Уже в лагере я заметил, что Глухов к каждому пытливо приглядывается. Отец говорил мне (он знал Глухова по Черному морю), что Глухов обладает даром удивительно быстро распознавать мысли и настроения подчиненных, умеет заглянуть каждом в душу и в сердце…

— Обживутся, — кивнул Глухов на новичков. — Да, вот еще что, нахимовцы, — обратился он ко мне, к Фролу, к Игнату. — Позаботьтесь, чтобы все жили дружно. Ссора на корабле — явление абсолютно недопустимое.

— Ссор не будет, — обещал твердо Фрол.

— В первом плавании, — продолжал Глухов, — мы увидим, кто искренне идет к флоту, а кто пошел в училище лишь потому, что не устроился в другой вуз, — окажутся и такие. Но и среди них мы найдем будущих моряков. Мы должны стремиться, чтобы плавание расширило кругозор новичков. Я думаю, вместе-то справимся?

— Справимся, — снова пообещал уверенно Фрол. Отрывисто прозвонил машинный телеграф; под ногами тихо застучала машина.

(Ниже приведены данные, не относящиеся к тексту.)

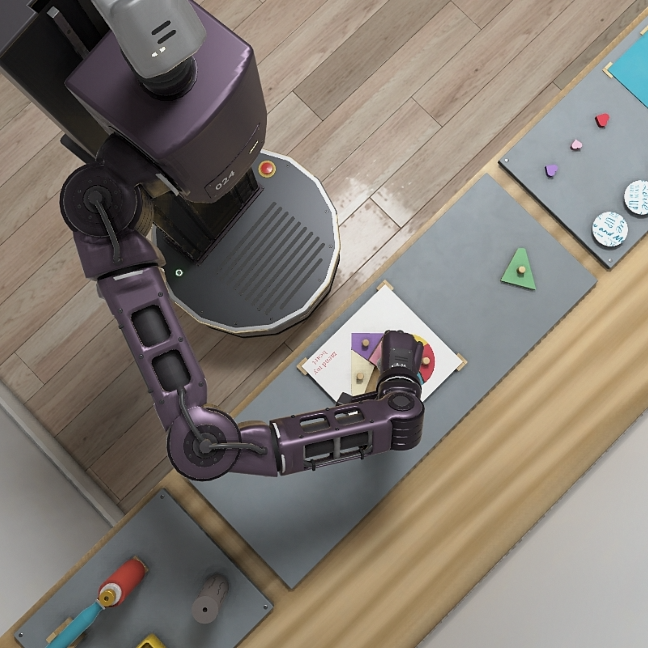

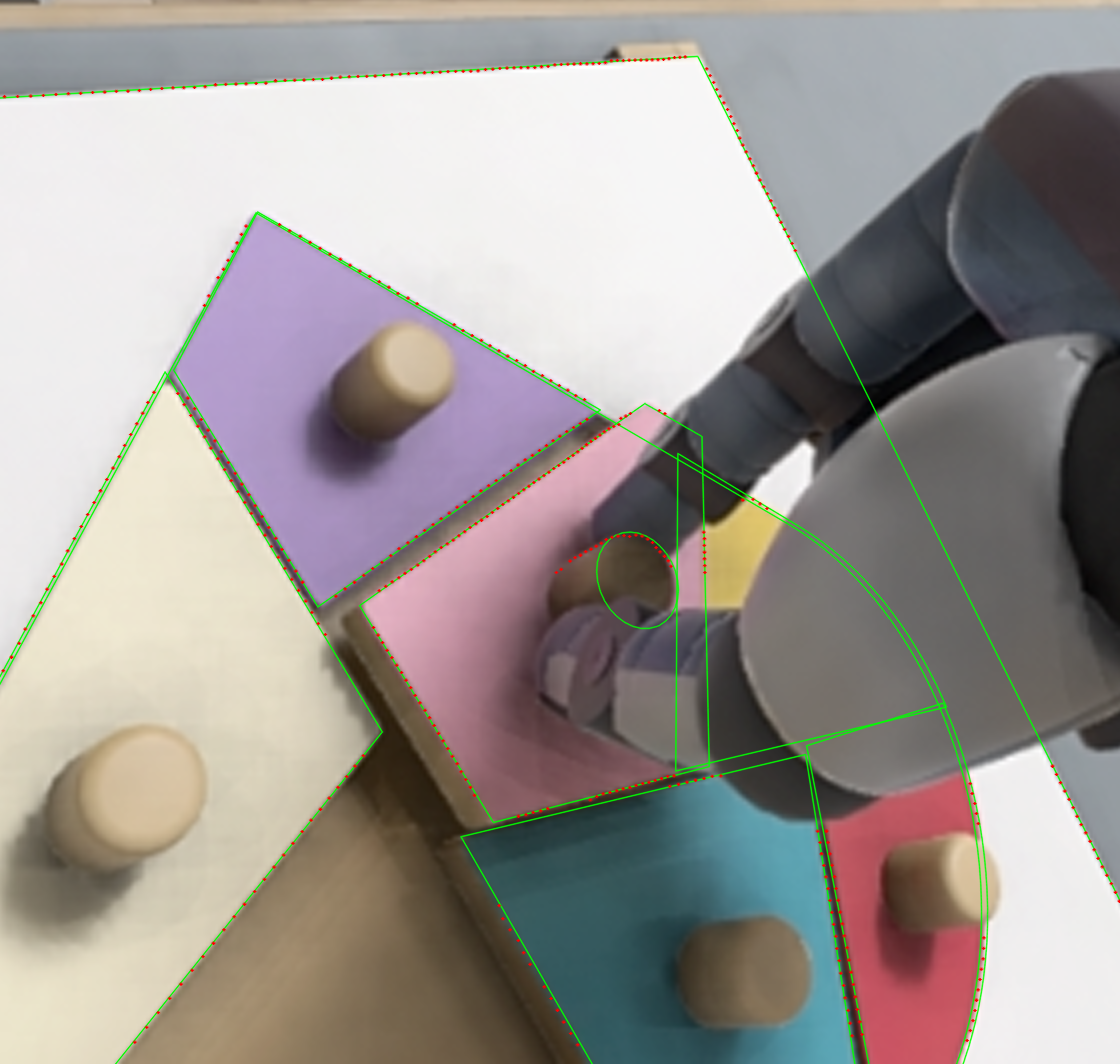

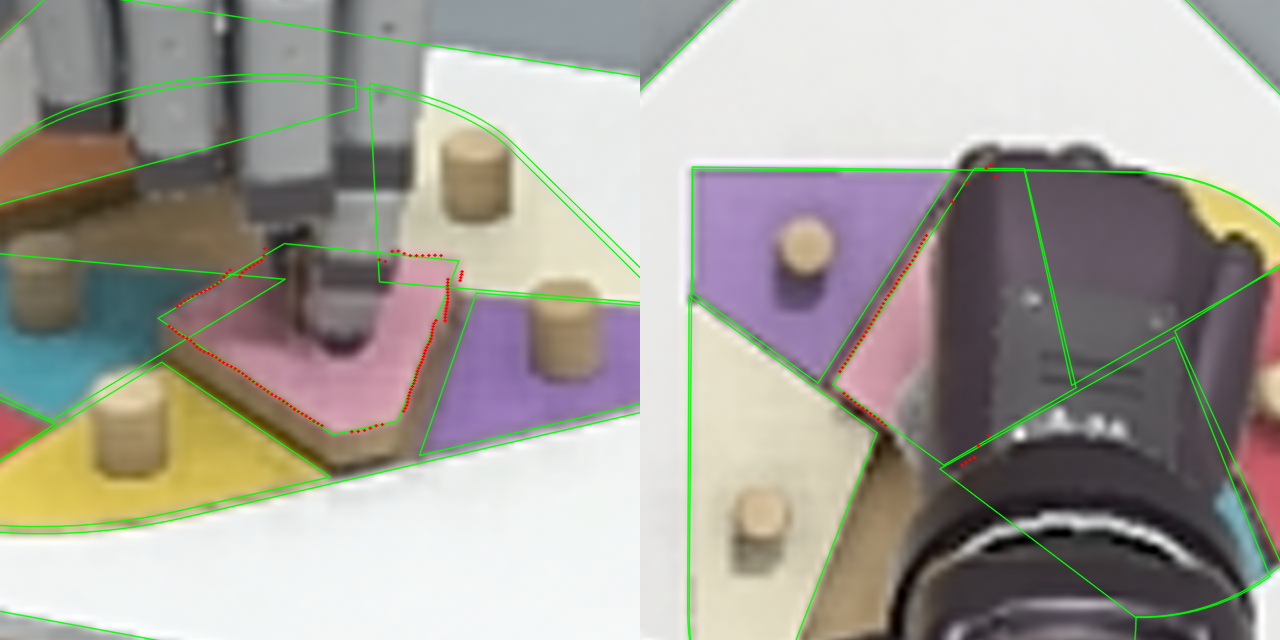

«Десна», набирая ход, вышла на середину реки. Когда проходили Кронштадт, все окружили Вершинина. Он рассказывал:

— Я пришел на флот с первым комсомольским набором, в двадцать втором году. Из Крюковских казарм мы пришли в Кронштадт. Паек у нас был тогда скудный, обмундирование из грубой парусины, обслуживали мы себя сами — кололи, возили дрова, топили печи, прибирали мусор, варили пищу. В Кронштадте было корабельное кладбище. Мы бродили по трюмам брошенных кораблей, собирали бачки, черпаки, все, что могло пригодиться в хозяйстве… Наш учебный корабль с бездействующими машинами был разрушен и загрязнен, — продолжал Вершинин. — Мы своими руками очищали трюмы. Семидесятилетний боцман учил нас обивать ржавчину с корабельной обшивки. Мы не боялись труда, не боялись испачкать руки… А какой радостью было выйти в первый раз в море на своими руками восстановленном корабле и, наконец, попасть в школу специалистов, в машинную, электроминную. Большую жизненную школу на флоте прошло мое поколение прежде, чем попало в наше училище…

Я вспомнил рассказ Вадима Платоновича о Вершинине и, попросив разрешения, задал ему вопрос:

— Как вы ходили подо льдом?

— Ну, это было значительно позже, во время финской кампании, — охотно ответил Вершинин. — Тогда я уже был офицером, командовал лодкой. Мы шли к берегам врага. Лодка двигалась ощупью, ползла на стальном брюхе по грунту. Нащупав проход, она очутилась за противолодочной сетью.

Всплыли во вражеской гавани. Потопили транспорт. Сторожевые катера забросали нас глубинными бомбами. Одна разорвалась так близко, что люди почти оглохли. Нас выслушивали гидрофонами. Мы сутки лежали на грунте. Когда мы всплыли, сторожевиков не было. Но путь нам преграждал лед.